Frank Coughlin

Profile
- Position: Tackle

Personal information
- Born: February 28, 1896 Chicago, Illinois, U.S.
- Died: September 8, 1951 (aged 55) Indianapolis, Indiana, U.S.
- Listed height: 6 ft 3 in (1.91 m)
- Listed weight: 220 lb (100 kg)

Career information
- College: Notre Dame

Career history

Playing
- 1921: Rock Island Independents
- 1921: Detroit Tigers
- 1921: Green Bay Packers

Coaching
- 1921: Rock Island Independents

Awards and highlights
- Second-team All-American (1920);
- Coaching profile at Pro Football Reference

Other information
- Allegiance: United States
- Branch: U.S. Navy
- Service years: 1917–1919
- Conflicts: World War I

= Frank Coughlin =

American football player and coach (1896–1951)
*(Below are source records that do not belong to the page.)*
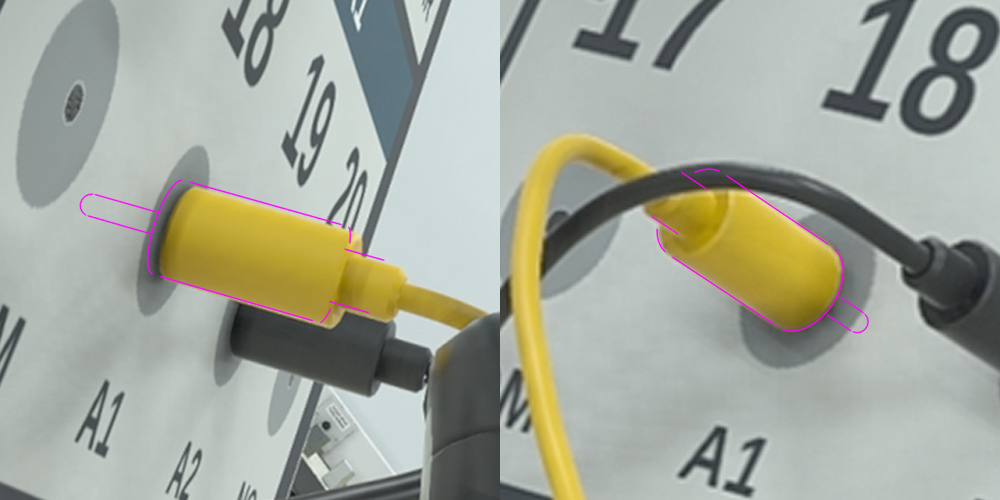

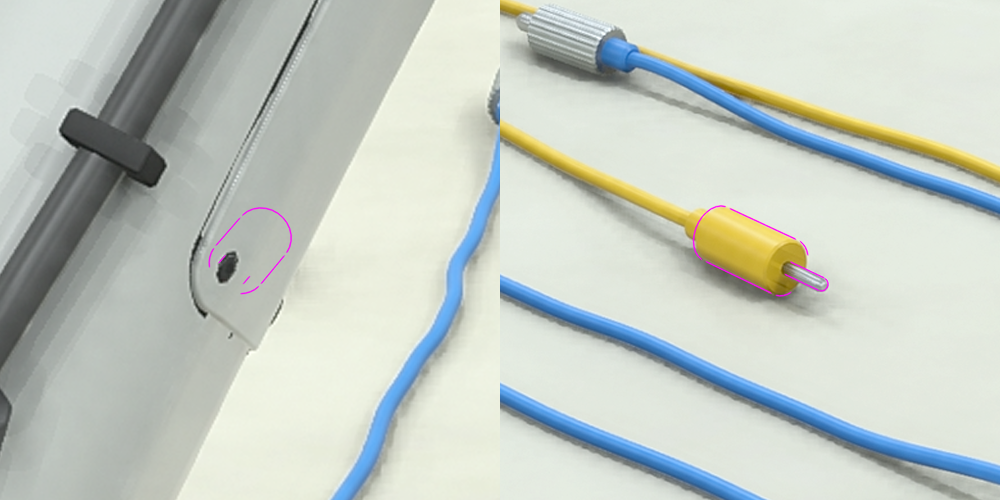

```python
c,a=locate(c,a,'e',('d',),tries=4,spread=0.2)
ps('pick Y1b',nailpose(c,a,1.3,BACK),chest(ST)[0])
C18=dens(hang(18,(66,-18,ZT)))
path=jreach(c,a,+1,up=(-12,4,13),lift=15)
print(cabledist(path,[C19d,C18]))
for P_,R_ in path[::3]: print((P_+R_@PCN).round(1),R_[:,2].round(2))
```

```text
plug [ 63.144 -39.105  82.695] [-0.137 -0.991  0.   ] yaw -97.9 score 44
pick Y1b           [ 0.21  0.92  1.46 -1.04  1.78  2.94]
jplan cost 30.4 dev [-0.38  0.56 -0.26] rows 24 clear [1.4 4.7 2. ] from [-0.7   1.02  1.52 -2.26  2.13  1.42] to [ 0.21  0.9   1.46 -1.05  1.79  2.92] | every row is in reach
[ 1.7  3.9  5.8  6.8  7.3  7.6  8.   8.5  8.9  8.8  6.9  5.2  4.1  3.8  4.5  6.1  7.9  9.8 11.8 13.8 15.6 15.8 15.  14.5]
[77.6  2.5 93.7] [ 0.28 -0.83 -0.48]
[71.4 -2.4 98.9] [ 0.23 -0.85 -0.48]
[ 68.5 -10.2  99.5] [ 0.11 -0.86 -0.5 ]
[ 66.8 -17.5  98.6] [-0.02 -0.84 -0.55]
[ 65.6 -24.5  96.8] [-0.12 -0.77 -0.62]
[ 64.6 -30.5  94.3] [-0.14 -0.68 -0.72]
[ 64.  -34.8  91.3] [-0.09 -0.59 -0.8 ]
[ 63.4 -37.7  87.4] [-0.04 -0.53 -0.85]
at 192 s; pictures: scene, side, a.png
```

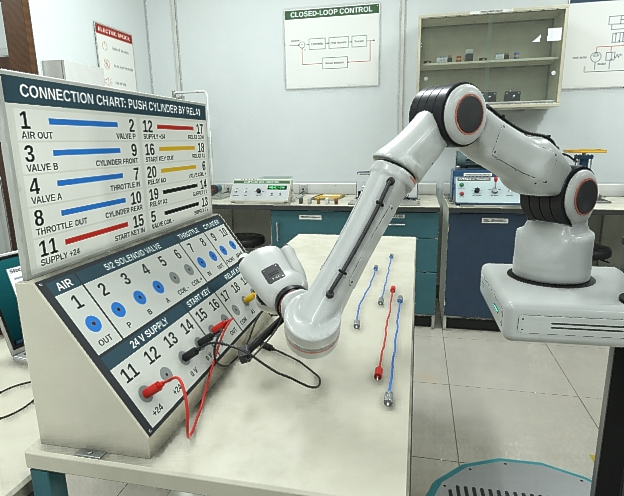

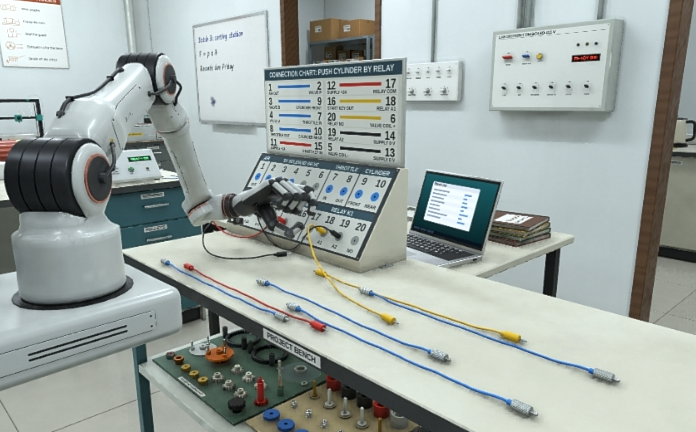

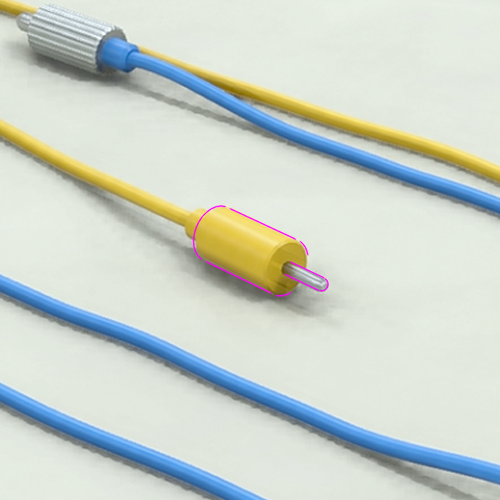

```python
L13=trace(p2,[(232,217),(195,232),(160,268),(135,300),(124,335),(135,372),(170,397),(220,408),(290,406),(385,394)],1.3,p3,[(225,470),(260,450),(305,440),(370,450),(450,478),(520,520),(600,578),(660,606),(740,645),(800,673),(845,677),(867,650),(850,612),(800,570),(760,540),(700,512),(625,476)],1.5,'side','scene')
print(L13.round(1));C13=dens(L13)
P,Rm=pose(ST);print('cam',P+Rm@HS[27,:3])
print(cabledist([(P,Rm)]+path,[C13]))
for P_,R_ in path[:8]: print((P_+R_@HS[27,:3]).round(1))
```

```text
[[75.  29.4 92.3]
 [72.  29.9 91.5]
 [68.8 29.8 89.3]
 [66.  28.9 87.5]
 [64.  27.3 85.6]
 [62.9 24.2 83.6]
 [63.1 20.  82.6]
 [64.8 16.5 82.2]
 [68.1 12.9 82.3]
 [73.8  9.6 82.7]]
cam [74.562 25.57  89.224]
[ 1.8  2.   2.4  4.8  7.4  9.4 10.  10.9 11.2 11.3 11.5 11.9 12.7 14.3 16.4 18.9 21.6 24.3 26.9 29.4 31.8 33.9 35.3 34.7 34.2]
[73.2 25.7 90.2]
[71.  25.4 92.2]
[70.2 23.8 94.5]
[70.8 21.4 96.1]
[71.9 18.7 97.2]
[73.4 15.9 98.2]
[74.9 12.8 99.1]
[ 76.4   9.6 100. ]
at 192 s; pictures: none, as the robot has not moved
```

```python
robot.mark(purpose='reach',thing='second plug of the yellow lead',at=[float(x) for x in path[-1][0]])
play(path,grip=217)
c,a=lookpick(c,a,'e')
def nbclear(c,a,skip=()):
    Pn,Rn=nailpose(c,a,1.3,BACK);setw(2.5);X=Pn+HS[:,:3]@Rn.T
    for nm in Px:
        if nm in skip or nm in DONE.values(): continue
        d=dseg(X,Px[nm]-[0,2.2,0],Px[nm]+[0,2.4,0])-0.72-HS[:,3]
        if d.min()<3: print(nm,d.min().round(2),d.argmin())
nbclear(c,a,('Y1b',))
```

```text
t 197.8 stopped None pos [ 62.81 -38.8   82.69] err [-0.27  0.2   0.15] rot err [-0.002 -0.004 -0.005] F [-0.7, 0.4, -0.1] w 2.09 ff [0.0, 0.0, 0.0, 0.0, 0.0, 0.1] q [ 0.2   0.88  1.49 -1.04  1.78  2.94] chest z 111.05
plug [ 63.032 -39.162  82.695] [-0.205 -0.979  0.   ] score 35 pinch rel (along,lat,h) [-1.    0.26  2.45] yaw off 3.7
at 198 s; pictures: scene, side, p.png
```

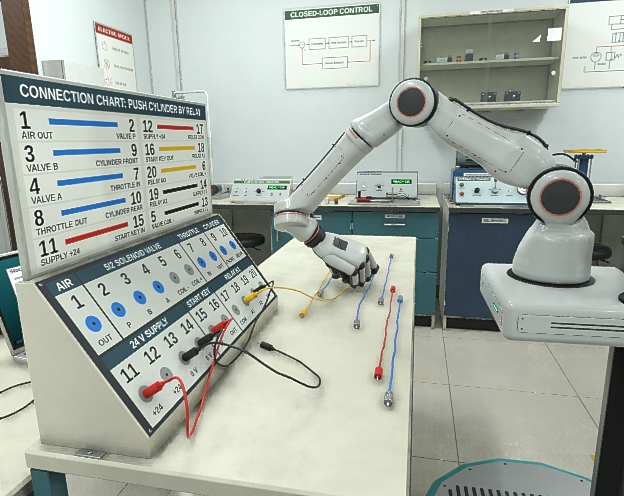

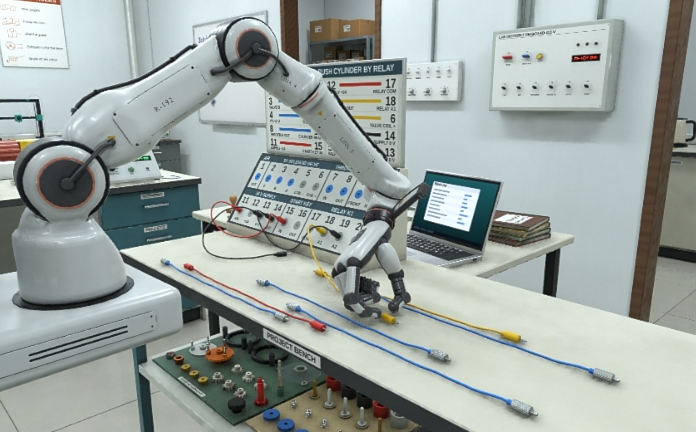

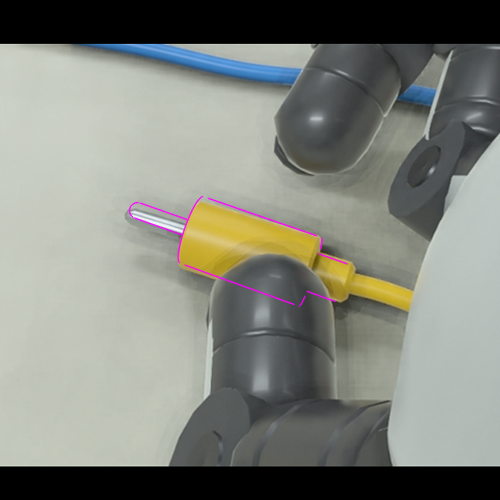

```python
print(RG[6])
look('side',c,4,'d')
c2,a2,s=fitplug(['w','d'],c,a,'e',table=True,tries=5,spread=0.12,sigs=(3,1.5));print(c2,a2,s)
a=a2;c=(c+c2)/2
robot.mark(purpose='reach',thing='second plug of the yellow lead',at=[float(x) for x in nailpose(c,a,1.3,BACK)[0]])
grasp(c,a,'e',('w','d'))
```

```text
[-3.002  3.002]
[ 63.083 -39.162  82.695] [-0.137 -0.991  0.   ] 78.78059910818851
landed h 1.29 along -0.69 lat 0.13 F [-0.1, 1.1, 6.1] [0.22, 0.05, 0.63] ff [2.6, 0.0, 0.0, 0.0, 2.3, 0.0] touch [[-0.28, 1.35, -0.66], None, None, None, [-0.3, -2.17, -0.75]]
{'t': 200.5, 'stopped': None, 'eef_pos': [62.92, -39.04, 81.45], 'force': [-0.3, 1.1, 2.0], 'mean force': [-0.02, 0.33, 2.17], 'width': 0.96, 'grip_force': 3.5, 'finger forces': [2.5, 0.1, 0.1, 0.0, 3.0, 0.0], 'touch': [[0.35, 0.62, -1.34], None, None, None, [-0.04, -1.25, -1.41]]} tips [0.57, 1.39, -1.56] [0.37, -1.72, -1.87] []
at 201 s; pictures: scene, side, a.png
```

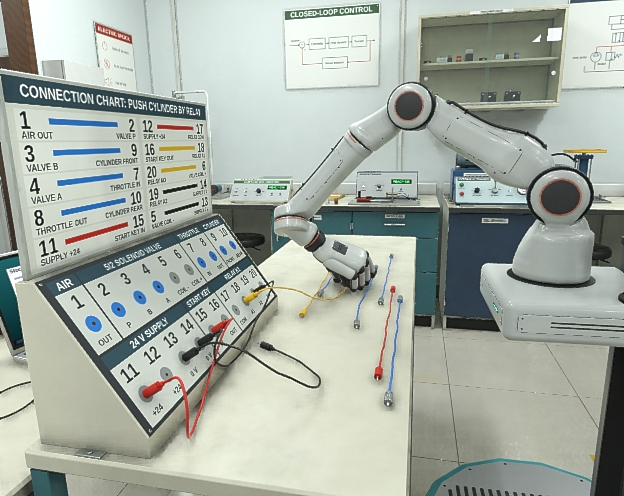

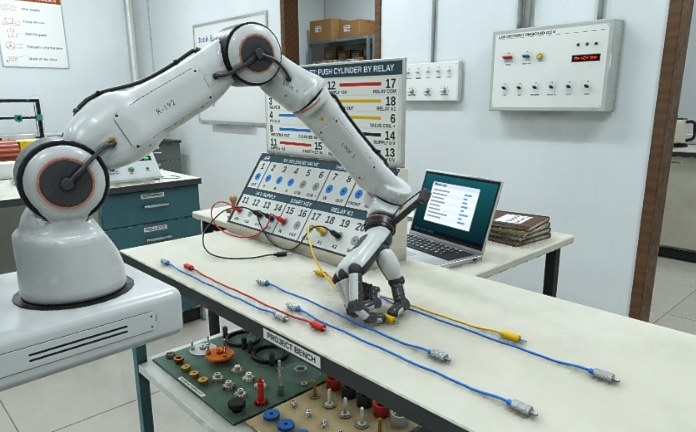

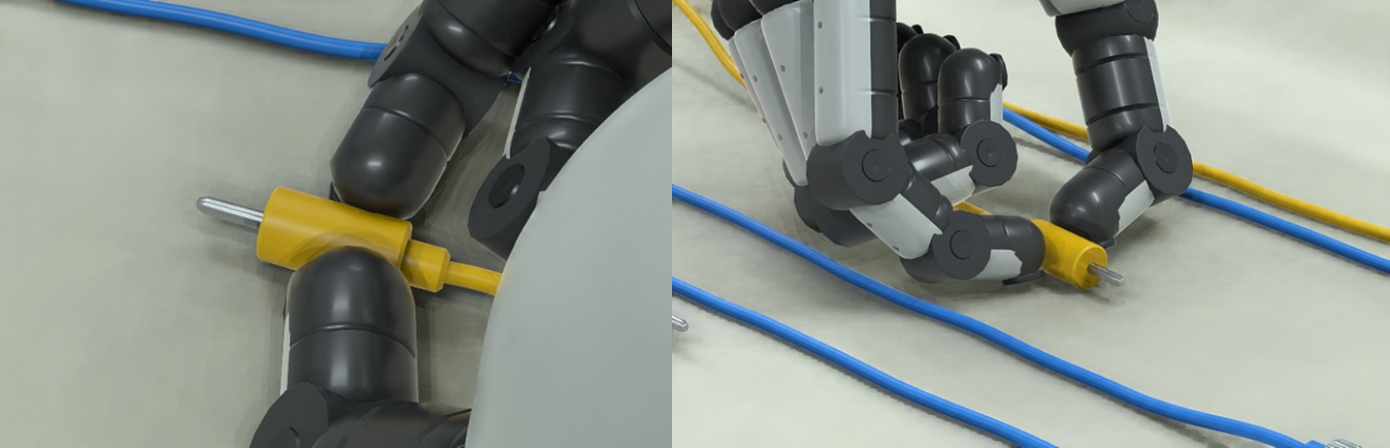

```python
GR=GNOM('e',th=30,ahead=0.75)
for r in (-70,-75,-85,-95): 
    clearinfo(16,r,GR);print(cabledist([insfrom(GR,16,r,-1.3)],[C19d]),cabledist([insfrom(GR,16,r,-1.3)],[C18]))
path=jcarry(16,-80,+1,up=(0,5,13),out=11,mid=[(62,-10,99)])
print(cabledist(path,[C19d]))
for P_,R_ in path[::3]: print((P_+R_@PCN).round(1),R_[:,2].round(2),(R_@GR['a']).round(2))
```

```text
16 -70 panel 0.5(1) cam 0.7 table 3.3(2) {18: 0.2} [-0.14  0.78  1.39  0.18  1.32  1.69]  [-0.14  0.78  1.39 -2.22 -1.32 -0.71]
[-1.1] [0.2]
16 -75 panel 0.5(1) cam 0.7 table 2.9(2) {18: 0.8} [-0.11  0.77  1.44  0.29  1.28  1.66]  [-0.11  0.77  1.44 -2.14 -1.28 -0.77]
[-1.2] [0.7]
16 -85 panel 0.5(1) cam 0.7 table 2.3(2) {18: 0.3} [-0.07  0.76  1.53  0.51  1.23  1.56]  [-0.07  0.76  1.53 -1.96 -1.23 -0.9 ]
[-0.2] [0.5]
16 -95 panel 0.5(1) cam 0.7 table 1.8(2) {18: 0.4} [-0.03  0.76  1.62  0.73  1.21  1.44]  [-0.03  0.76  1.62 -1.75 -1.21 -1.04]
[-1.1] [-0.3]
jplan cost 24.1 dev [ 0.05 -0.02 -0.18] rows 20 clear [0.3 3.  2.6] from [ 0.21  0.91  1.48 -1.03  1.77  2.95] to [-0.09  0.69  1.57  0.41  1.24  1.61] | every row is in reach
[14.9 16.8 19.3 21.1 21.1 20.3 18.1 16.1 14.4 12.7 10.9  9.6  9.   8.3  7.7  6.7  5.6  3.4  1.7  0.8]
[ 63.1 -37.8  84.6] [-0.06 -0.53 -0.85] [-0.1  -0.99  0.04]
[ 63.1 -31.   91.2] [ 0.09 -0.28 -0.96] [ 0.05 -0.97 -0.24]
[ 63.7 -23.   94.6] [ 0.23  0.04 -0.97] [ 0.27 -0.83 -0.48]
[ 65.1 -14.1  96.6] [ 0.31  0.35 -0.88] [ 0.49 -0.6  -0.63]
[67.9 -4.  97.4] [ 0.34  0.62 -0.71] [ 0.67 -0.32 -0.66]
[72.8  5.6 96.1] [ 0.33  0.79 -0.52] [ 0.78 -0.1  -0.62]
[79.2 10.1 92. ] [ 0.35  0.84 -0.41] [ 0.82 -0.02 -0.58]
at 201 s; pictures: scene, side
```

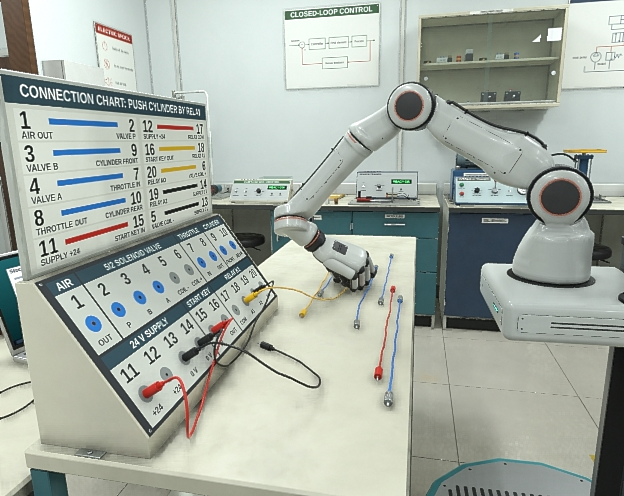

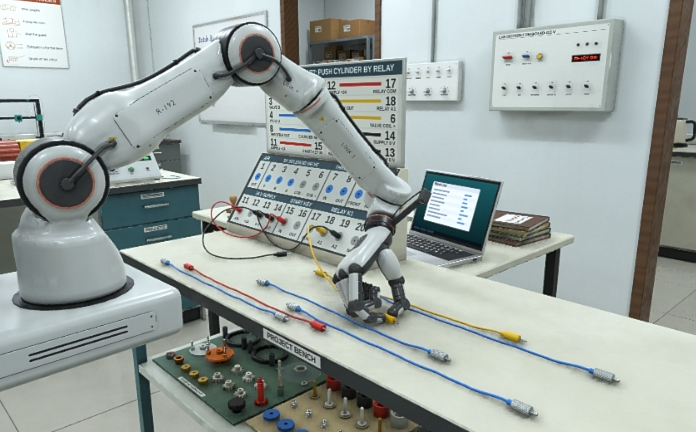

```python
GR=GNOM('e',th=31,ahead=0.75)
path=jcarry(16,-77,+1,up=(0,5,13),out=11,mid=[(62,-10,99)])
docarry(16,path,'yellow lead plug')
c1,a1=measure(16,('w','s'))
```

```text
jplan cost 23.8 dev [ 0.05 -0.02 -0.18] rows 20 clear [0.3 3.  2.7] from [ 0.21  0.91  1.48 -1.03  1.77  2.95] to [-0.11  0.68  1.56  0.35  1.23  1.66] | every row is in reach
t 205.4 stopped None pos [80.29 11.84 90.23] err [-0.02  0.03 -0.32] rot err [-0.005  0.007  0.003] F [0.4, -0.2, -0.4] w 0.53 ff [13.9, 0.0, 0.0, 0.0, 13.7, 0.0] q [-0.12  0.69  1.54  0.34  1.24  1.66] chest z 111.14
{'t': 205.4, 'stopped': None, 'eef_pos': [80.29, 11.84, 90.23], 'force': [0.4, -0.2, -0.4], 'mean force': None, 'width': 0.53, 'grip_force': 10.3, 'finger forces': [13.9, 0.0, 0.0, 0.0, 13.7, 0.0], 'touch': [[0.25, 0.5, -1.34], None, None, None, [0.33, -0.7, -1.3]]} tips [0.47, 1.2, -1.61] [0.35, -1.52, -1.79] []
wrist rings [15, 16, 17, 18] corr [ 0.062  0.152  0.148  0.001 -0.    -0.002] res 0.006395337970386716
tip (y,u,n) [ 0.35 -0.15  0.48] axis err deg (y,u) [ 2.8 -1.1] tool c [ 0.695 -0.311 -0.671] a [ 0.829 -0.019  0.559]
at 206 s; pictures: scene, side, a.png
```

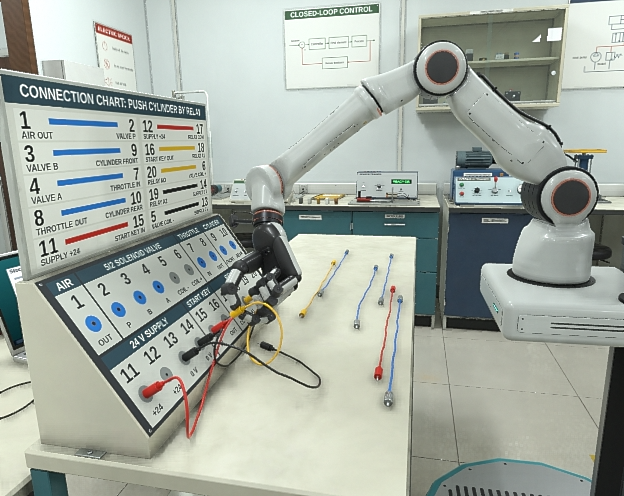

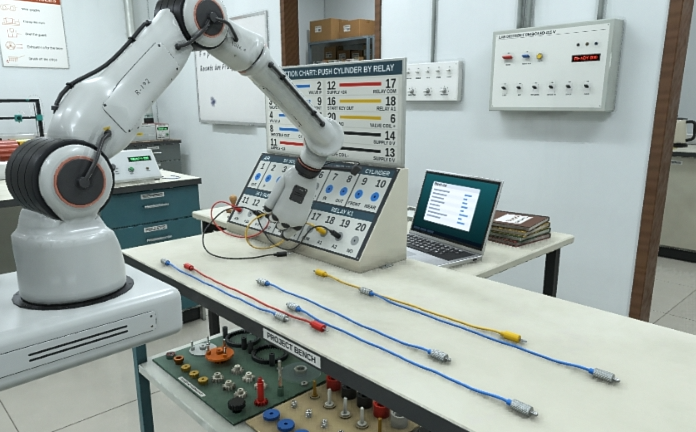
Francis Edward Coughlin (February 28, 1896 - September 8, 1951) was an American football player and coach.

==Biography==
===War and college football===
During World War I, Coughlin served in the United States Navy aboard a minesweeper. After the war, he played at the collegiate level at the University of Notre Dame. He was named captain of the 1920 football squad after the team's current captain, George Gipp withdrew from the University.

===NFL career===
For the 1921 season, Coughlin was named as a player-coach for the Rock Island Independents of the American Professional Football Association (APFA), which was renamed the National Football League in 1922.

Coughlin promised to bring to Rock Island a Notre Dame-style offense based upon tough line play and precise, short forward passes. Assisting Coughlin with the Independents was lefthalf Jimmy Conzelman. The team finished the 1921 season with a record of 4–2–1 in the APFA, good for fifty place out of 21 teams in the association.

On October 16, 1921, down 7-0 to the Chicago Cardinals, Coughlin scored two touchdowns to help give the Independents a 14-7 lead in the second quarter. Team manager Walter Flanigan ordered tackle Ed Healey to relieve Coughlin. Once Coughlin was safely on his way toward the sideline, Healey delivered a message to Jimmy Conzelman from Flanigan, it read: "Coughlin was fired! The new coach was Conzelman!" This act marked the first and only time an owner hired a new coach in the middle of a game. Coughlin then spent the rest of the 1921 season playing for the Detroit Tigers and the Green Bay Packers.

===After football===
In 1923, Coughlin became a prosecutor in St. Joseph County, Indiana. From 1945–1949, he served as the assistant Attorney General of Indiana, under Governors Ralph Gates and Henry Schricker.